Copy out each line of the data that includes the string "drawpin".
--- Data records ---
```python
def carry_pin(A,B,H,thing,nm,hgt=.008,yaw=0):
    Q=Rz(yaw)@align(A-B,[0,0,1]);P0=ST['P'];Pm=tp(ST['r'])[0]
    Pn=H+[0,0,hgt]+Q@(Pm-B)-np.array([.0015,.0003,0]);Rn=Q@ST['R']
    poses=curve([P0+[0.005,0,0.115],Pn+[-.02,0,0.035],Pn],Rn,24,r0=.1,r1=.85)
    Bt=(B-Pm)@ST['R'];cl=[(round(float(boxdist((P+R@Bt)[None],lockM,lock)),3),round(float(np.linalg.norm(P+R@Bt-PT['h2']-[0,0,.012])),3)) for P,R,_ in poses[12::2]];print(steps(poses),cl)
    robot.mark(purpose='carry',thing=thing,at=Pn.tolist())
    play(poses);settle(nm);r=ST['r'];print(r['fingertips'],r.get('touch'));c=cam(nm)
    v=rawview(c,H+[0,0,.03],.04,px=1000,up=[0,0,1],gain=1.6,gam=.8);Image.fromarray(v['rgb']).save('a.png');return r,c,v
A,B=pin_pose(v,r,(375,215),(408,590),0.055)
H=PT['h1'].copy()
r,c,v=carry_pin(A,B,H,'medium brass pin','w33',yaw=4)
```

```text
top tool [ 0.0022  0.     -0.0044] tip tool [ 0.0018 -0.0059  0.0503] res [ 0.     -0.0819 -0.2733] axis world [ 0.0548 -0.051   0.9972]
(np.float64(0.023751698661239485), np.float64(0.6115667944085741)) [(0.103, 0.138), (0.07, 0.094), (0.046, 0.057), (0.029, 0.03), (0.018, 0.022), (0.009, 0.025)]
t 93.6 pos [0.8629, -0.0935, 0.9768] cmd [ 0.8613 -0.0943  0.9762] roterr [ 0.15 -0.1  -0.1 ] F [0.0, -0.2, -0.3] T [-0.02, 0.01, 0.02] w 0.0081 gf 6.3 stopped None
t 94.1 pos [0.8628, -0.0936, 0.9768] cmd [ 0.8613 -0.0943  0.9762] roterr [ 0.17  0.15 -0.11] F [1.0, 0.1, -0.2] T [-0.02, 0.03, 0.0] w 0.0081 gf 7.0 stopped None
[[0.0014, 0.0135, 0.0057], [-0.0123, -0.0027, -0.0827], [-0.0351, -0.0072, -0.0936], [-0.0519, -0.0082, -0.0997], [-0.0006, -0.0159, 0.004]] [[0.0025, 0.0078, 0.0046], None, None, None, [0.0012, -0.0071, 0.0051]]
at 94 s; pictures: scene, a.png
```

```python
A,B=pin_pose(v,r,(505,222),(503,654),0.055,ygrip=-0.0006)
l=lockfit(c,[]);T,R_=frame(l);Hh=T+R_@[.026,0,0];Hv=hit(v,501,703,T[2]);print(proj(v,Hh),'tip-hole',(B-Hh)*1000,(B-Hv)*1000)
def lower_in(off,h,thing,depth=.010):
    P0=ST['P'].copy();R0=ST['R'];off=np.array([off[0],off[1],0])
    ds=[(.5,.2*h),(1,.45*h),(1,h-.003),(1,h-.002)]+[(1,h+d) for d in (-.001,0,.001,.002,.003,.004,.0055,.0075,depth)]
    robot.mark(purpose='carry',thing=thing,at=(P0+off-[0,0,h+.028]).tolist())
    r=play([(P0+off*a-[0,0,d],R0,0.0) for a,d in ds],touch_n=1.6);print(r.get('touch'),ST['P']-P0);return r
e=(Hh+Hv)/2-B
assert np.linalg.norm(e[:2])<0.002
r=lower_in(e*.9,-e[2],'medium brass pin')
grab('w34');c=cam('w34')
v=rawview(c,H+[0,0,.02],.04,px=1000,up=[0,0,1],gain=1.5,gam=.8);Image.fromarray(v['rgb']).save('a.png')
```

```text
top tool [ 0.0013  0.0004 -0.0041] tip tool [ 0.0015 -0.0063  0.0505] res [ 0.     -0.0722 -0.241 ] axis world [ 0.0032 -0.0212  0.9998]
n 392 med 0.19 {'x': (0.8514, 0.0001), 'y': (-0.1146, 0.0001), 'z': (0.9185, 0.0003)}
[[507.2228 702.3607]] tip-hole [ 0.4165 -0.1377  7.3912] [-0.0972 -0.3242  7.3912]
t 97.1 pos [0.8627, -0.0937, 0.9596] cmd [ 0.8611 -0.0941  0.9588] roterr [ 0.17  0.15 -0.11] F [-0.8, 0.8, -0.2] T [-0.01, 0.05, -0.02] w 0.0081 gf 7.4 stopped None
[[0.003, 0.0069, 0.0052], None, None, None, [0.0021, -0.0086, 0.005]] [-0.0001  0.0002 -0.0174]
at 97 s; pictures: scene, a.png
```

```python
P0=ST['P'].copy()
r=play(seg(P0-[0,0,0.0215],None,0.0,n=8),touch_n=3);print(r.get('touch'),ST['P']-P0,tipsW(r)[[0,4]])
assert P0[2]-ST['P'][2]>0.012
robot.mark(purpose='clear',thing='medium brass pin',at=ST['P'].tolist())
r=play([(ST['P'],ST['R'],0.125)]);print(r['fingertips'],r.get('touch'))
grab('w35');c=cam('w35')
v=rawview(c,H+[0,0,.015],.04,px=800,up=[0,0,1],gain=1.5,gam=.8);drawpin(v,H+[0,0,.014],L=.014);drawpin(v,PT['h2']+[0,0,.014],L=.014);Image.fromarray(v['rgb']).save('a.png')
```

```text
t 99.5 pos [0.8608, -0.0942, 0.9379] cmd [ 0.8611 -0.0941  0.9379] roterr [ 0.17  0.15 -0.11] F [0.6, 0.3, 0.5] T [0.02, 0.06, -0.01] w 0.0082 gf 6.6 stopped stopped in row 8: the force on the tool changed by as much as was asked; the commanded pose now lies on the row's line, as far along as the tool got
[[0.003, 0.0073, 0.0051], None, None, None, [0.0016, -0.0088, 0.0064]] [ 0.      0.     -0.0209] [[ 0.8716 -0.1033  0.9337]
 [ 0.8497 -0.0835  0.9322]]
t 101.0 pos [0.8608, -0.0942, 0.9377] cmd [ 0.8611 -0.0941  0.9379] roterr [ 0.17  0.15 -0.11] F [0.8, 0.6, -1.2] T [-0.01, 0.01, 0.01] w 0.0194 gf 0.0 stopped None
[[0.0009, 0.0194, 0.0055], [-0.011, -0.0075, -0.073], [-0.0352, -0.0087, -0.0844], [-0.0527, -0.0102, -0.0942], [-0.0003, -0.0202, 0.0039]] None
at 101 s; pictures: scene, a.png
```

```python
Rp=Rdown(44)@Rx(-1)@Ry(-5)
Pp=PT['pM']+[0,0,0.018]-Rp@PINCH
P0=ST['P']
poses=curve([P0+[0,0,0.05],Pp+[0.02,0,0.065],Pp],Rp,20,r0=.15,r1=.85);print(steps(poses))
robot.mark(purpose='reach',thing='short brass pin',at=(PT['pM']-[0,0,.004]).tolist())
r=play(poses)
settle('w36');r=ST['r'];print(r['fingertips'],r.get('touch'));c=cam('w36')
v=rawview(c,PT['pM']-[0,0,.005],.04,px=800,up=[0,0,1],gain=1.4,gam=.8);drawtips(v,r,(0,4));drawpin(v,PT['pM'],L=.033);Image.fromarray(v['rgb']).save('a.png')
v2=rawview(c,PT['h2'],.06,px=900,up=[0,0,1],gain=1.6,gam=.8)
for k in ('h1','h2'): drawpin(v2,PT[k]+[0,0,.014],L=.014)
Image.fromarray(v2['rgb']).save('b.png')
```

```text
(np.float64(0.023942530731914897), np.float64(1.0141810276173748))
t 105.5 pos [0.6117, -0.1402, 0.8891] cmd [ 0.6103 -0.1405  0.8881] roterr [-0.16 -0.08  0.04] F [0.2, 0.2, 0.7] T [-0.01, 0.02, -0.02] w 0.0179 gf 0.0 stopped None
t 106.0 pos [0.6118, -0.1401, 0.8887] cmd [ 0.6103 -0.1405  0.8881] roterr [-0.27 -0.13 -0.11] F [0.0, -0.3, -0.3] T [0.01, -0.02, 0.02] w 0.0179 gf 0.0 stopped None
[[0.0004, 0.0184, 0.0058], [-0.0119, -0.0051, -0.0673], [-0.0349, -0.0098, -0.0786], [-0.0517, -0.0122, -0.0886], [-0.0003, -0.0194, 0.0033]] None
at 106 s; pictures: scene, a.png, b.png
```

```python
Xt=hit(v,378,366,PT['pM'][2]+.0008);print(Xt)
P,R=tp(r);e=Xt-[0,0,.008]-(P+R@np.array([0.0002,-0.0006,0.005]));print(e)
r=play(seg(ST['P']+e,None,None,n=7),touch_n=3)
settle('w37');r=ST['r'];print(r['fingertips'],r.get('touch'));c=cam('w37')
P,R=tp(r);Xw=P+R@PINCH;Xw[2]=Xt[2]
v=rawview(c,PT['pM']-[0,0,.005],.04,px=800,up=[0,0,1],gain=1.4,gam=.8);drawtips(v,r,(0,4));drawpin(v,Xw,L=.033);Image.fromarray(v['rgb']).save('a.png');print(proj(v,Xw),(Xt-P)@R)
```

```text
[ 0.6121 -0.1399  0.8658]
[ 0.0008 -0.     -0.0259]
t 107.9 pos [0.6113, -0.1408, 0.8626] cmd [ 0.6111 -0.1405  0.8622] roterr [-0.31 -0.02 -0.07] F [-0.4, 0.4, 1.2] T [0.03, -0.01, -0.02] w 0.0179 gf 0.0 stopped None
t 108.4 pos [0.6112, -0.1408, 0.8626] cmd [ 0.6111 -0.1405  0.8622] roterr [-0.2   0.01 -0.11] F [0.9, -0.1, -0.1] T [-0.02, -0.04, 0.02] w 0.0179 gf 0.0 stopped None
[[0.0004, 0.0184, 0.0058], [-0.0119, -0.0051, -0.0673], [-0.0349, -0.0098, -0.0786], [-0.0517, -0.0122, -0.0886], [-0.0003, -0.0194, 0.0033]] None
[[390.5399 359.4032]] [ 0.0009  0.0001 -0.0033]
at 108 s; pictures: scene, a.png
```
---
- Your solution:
v=rawview(c,H+[0,0,.015],.04,px=800,up=[0,0,1],gain=1.5,gam=.8);drawpin(v,H+[0,0,.014],L=.014);drawpin(v,PT['h2']+[0,0,.014],L=.014);Image.fromarray(v['rgb']).save('a.png')
v=rawview(c,PT['pM']-[0,0,.005],.04,px=800,up=[0,0,1],gain=1.4,gam=.8);drawtips(v,r,(0,4));drawpin(v,PT['pM'],L=.033);Image.fromarray(v['rgb']).save('a.png')
for k in ('h1','h2'): drawpin(v2,PT[k]+[0,0,.014],L=.014)
v=rawview(c,PT['pM']-[0,0,.005],.04,px=800,up=[0,0,1],gain=1.4,gam=.8);drawtips(v,r,(0,4));drawpin(v,Xw,L=.033);Image.fromarray(v['rgb']).save('a.png');print(proj(v,Xw),(Xt-P)@R)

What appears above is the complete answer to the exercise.